Histoire
La montre qui traversa deux fois l’Atlantique avec Amelia Earhart
La disparition d’Amelia Earhart en 1937 est un récit si puissant qu’il finit par absorber tout ce qui l’a précédé. Pourtant, bien avant son dernier vol, un chronographe Longines avait déjà accompagné deux traversées décisives de l’Atlantique — deux épisodes qui contribuèrent à faire d’Earhart l’un des visages de l’aviation moderne.

1928 : traverser l’océan avant de le conquérir
En juin 1928, Amelia Earhart devient la première femme à traverser l’Atlantique en avion. Il faut raconter l’épisode correctement : elle ne pilote pas l’appareil pendant cette traversée. Elle fait partie de l’équipage du Friendship aux côtés du pilote Wilmer Stultz et du mécanicien Louis Gordon. La précision ne retire rien au symbole ; elle rend la suite de son parcours encore plus forte.
Dans l’aviation de l’époque, le temps faisait partie de la navigation. Bien avant le GPS et l’avionique moderne, mesurer précisément une durée servait aux calculs de route, de vitesse, de carburant et de position. Longines était déjà très présente dans le chronométrage aéronautique et documente l’utilisation par Earhart d’un chronographe équipé du calibre 13.33Z lors de ses traversées atlantiques de 1928 et de 1932.
Le 13.33Z mérite lui-même une place dans l’histoire. Introduit en 1913, il compte parmi les premiers mouvements chronographes compacts développés pour le poignet, avec une commande intégrée à la couronne. À une époque où le chronographe conservait pleinement sa vocation d’instrument, sa présence dans un avion n’avait rien d’un simple geste esthétique.
1932 : cette fois, seule
Quatre ans plus tard, Earhart retrouve l’Atlantique dans une situation radicalement différente. Le 20 mai 1932, elle décolle de Harbour Grace, à Terre-Neuve, pour tenter la traversée en solitaire. Quatorze heures et 56 minutes plus tard, elle se pose en Irlande du Nord. Elle devient la première femme à franchir l’Atlantique seule et sans escale.
Longines associe de nouveau un chronographe 13.33Z à ce vol. Il faut imaginer ces heures sans le confort technologique contemporain : bruit, vibrations, météo, informations imparfaites et une pilote qui transforme sans cesse temps, carburant, vitesse et position en décisions.
La montre ne pilote pas l’avion. Elle n’abolit pas l’incertitude. Elle fournit quelque chose de plus humble : un repère précis dans un cockpit où chaque repère fiable a de la valeur. C’est aussi ce qui explique l’alliance naturelle entre horlogerie et aviation dans la première moitié du XXe siècle.
Faire d’un record une tribune
Earhart comprend très tôt que les records peuvent servir à autre chose qu’à remplir un tableau. En 1929, elle participe à la fondation des Ninety-Nines, une organisation créée par et pour les femmes pilotes. Sa notoriété devient une façon de montrer que le ciel moderne n’appartient pas à un seul genre.

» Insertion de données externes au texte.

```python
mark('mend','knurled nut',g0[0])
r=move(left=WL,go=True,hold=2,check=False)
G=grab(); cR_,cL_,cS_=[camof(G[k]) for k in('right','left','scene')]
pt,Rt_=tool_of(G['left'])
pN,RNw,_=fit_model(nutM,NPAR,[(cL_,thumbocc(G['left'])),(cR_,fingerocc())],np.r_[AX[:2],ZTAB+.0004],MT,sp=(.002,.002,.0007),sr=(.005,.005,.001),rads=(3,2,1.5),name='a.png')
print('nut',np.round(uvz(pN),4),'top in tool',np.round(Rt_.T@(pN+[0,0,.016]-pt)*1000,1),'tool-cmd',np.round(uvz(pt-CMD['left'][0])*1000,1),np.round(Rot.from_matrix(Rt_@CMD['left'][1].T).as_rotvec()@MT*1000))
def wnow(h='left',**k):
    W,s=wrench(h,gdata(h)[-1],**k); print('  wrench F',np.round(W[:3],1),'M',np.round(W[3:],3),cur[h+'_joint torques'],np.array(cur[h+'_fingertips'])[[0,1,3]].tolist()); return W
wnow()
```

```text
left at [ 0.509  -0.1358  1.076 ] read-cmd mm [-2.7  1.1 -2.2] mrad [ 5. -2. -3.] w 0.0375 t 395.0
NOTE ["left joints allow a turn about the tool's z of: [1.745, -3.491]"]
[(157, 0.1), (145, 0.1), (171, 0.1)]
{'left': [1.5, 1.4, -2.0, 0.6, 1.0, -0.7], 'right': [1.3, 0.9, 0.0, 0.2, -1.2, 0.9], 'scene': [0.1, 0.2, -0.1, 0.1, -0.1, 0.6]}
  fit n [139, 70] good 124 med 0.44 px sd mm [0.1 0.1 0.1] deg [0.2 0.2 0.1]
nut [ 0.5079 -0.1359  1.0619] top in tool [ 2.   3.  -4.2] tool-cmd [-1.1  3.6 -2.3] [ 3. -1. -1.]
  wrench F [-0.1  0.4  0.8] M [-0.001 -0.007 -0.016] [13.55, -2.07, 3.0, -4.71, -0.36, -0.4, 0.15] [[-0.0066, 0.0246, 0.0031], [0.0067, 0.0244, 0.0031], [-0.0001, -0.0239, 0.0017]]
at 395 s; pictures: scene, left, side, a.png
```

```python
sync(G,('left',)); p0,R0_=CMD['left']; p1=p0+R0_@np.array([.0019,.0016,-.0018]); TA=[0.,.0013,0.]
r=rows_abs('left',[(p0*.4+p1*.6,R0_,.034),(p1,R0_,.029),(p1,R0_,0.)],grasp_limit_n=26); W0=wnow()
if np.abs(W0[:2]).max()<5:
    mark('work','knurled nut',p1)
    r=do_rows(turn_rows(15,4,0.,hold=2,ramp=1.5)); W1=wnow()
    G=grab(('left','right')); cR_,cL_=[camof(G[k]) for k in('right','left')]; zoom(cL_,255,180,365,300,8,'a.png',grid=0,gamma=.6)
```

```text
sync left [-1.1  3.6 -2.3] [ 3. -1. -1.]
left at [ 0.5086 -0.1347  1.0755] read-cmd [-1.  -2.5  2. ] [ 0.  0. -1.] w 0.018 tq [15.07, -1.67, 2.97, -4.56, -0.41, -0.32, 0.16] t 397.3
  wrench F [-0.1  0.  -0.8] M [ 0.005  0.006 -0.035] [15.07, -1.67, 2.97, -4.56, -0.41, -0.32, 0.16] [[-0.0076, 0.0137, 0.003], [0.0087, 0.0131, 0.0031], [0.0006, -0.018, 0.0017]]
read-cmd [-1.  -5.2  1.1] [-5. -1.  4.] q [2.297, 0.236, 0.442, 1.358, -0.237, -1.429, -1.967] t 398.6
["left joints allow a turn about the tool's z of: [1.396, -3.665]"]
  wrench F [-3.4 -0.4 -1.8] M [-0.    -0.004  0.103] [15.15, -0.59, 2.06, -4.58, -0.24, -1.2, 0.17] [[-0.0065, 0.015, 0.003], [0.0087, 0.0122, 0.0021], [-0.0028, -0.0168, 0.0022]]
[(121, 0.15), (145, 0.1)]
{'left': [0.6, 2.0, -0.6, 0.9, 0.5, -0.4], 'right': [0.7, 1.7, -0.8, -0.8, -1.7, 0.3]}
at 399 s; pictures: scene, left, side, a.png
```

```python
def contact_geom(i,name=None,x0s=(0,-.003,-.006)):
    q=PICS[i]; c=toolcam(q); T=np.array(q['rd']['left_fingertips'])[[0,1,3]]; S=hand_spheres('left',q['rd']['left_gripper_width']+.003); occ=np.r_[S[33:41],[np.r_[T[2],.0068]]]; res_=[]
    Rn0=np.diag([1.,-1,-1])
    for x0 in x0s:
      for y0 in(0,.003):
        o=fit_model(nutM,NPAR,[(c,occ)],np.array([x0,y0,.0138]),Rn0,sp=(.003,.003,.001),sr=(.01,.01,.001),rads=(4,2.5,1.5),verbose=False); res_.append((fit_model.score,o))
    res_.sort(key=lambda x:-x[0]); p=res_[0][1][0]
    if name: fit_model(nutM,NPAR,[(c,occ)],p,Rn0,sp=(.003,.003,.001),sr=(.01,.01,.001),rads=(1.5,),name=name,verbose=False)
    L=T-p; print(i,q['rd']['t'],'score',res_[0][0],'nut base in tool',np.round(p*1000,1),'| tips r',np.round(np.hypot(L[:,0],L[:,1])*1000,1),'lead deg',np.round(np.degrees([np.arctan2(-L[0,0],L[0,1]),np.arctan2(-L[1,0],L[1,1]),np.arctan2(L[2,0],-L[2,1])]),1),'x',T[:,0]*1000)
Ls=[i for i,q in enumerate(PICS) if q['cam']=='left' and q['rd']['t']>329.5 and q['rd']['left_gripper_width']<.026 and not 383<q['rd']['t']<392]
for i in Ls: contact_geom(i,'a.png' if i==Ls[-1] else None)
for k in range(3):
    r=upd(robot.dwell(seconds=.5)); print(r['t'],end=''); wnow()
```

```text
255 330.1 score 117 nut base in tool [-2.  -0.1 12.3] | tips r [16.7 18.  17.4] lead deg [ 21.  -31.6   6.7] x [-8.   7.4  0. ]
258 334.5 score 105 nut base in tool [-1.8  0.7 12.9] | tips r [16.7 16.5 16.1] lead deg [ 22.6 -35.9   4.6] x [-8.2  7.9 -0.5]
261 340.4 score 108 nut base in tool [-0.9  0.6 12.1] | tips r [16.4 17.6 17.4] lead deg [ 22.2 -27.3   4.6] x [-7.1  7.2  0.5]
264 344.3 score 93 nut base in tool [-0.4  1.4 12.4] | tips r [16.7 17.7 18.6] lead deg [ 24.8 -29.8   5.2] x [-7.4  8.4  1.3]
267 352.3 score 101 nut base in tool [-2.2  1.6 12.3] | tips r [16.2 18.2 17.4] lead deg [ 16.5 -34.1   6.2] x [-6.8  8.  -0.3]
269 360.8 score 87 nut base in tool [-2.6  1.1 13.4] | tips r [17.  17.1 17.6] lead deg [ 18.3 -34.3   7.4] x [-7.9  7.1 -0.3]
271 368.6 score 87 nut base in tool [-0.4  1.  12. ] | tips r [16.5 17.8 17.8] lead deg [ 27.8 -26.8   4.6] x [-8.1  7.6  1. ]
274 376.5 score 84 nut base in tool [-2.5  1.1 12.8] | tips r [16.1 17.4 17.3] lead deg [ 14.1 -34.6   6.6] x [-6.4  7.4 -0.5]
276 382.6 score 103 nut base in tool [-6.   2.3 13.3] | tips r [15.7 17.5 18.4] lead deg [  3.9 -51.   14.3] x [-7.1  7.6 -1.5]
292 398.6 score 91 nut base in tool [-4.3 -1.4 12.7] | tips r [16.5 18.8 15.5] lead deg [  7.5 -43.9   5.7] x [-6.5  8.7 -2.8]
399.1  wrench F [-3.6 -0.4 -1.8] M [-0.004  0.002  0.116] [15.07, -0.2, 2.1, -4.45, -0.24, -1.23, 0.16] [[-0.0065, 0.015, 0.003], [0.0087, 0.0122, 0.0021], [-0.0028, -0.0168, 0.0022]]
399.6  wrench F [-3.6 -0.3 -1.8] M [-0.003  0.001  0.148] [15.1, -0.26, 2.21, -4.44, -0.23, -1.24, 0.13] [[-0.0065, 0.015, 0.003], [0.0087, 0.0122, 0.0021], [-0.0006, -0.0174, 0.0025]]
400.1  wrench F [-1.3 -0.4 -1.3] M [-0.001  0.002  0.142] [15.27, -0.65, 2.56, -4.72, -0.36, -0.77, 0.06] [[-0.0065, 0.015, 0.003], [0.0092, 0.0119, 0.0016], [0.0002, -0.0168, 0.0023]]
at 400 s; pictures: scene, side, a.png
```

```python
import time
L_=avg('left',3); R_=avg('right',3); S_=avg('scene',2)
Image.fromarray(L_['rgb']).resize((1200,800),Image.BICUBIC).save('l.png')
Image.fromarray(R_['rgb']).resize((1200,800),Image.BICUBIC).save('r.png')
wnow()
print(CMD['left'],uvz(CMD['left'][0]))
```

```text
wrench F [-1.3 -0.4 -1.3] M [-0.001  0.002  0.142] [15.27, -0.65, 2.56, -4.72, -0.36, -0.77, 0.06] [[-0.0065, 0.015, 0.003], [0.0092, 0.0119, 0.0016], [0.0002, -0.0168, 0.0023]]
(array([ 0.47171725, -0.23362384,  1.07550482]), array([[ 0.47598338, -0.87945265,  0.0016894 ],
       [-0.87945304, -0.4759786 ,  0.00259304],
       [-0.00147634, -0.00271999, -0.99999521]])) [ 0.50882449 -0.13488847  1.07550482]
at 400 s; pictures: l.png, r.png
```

Cette combinaison de technique, de risque et de visibilité publique rend son histoire particulièrement forte dans l’univers des instruments de mesure. Elle crée aussi un piège : lorsqu’un lien entre une personnalité et une montre est bien documenté, la tentation est grande d’étendre ce lien à tous les épisodes ultérieurs.
Ce que nous pouvons affirmer, c’est que Longines relie le 13.33Z aux traversées de 1928 et 1932. Nous ne disposons pas d’éléments aussi solides pour dire que cette même montre l’accompagnait lors du dernier vol de 1937. La nuance n’affaiblit pas le récit ; elle le rend fiable.
1937 : le mystère n’a pas besoin d’une montre inventée
En 1937, Earhart et son navigateur Fred Noonan entreprennent un tour du monde proche de l’équateur. Ils quittent Miami le 1er juin et atteignent Lae, en Nouvelle-Guinée, le 29 juin. Le 2 juillet, ils décollent en direction de la minuscule île Howland, au milieu du Pacifique. Ils n’y arriveront jamais.
La disparition devient l’un des grands mystères du XXe siècle. Il serait tentant de placer un chronographe précis dans le cockpit et de le faire disparaître avec elle. Mais l’histoire n’a pas besoin de transformer une inconnue en certitude pour être bouleversante.
Le Longines possède déjà une histoire remarquable sans reposer au fond du Pacifique. Il traverse l’Atlantique avec Earhart lorsque le monde commence à découvrir son nom. Puis il le traverse de nouveau lorsqu’elle n’est plus simplement une femme célèbre à bord d’un avion, mais la pilote qui prouve, seule, ce qu’elle sait faire.
Parfois, l’objet le plus fascinant n’est pas celui qui disparaît avec la légende. C’est celui qui était là pendant qu’elle se construisait.